- The Washington Times - Thursday, September 19, 2024

For the second time in two years, a leak of an internal Supreme Court document has occurred, this time noting Chief Justice John G. Roberts Jr.’s communications with his colleagues.

The New York Times reported Sunday that it had obtained a Feb. 22 memo written by the chief justice to his eight colleagues about a ruling by the U.S. Court of Appeals for the D.C. Circuit on the federal election interference case against former President Donald Trump.

Chief Justice Roberts called it “inadequate and poorly reasoned,” the Times reported.

“I think it likely that we will view the separation of powers differently,” he wrote, according to the newspaper.

It is the second leak of internal high court documents. In 2022, a draft opinion in Dobbs v. Jackson Women’s Health Organization suggested that the justices were poised to overturn Roe v. Wade, the landmark 1973 ruling giving women a national right to abortion. That leak was the first in the high court’s 235-year history.

Weeks after the Dobbs leak, the court overturned Roe and returned jurisdiction over abortion to the states.

The high court has never identified the leaker after a weeks-long internal investigation. Court watchers said the leaker was probably a clerk. If true, that person has long left the court: Each justice gets four fresh clerks each term.
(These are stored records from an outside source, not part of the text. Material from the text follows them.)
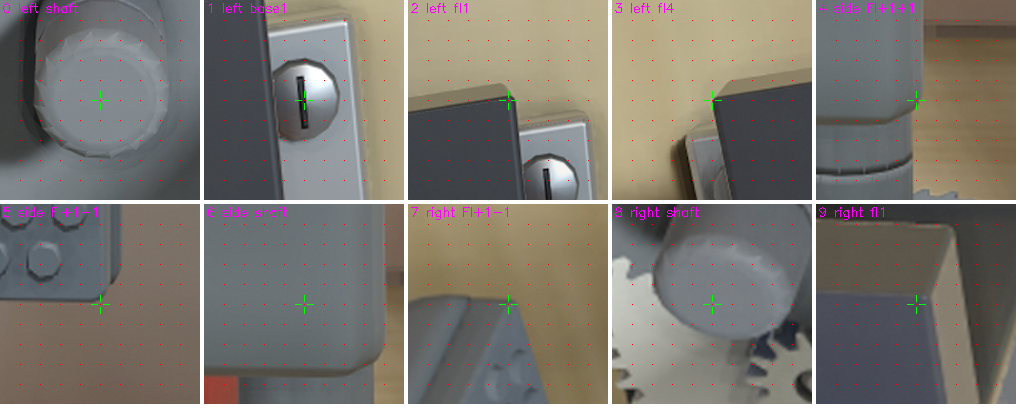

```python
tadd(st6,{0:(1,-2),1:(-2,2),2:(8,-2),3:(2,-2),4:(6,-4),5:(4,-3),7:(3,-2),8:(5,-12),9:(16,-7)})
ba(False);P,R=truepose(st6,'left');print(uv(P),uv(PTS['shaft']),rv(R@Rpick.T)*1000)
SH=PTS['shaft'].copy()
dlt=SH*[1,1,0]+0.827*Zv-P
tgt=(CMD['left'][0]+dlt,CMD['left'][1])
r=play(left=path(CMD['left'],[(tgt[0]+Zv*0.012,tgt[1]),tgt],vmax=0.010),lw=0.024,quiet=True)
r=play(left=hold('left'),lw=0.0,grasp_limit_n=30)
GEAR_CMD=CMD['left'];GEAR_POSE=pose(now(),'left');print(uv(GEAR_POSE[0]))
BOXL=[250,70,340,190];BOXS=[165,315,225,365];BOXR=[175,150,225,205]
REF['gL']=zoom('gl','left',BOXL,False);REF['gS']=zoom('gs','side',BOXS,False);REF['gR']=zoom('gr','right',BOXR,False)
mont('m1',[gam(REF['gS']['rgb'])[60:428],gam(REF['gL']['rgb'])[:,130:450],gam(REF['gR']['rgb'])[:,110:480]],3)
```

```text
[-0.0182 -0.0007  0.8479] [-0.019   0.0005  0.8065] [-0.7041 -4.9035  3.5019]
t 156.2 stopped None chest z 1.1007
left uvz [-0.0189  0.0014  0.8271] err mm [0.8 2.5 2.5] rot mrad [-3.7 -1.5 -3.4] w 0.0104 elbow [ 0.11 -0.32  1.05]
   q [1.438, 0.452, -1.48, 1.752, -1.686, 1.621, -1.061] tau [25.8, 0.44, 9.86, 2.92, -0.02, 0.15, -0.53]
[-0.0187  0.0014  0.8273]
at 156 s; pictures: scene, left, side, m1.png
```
After an eight-month probe, the high court released a report saying the Supreme Court marshal’s team had analyzed forensic evidence and interviewed roughly 100 court employees.
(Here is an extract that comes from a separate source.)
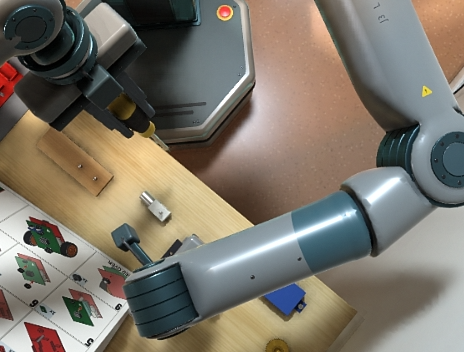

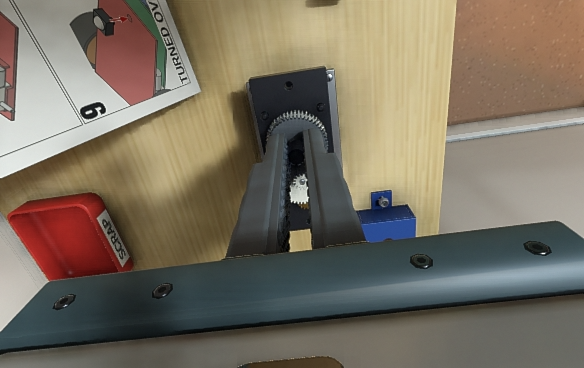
“But the team has to date been unable to identify a person responsible by a preponderance of the evidence,” the January 2023 report read.
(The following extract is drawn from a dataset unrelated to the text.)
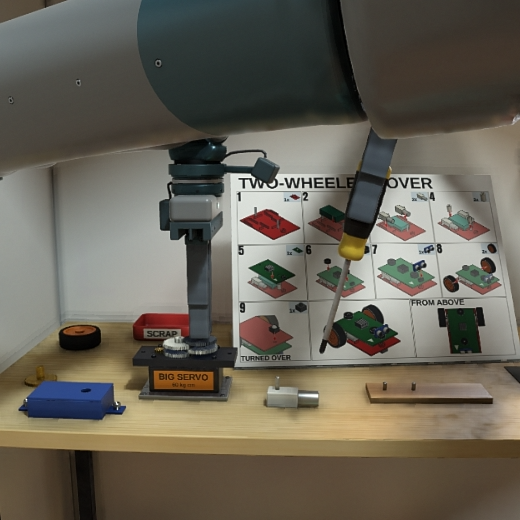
Josh Blackman, a professor at South Texas College of Law, wrote in a blog post on Sunday that the latest leak is even more damaging than the 2022 incident.

He said the New York Times’ reporting relied on insights not just from the leaked memo, but also from anonymous interviews detailing the changing of justices’ votes, authorships of rulings and the inner workings of the chief justice’s office.

“This tapestry would require insights from so many different people. Moreover, all of this comes after the Dobbs leak when Chief Justice Roberts (apparently) put strict limitations on access to Court information. What did all of those measures accomplish? Apparently not much,” Mr. Blackman wrote in a post for The Volokh Conspiracy.

Carrie Severino, president of the Judicial Crisis Network and a former clerk to Justice Clarence Thomas, said the leaks are “deliberately aimed at intimidating and pressuring the originalist justices into changing their opinions on key cases in the future.”

She said if the justices don’t change their positions, they will then be subject to harassment and reputations will be dragged through the mud.

“We are at this unprecedented and dangerous moment because the Left is waging a full-blown political campaign to delegitimize and destroy the Supreme Court so they can exert total control over it,” Ms. Severino posted Monday on X.

A spokesperson for the high court did not immediately respond to a request for comment.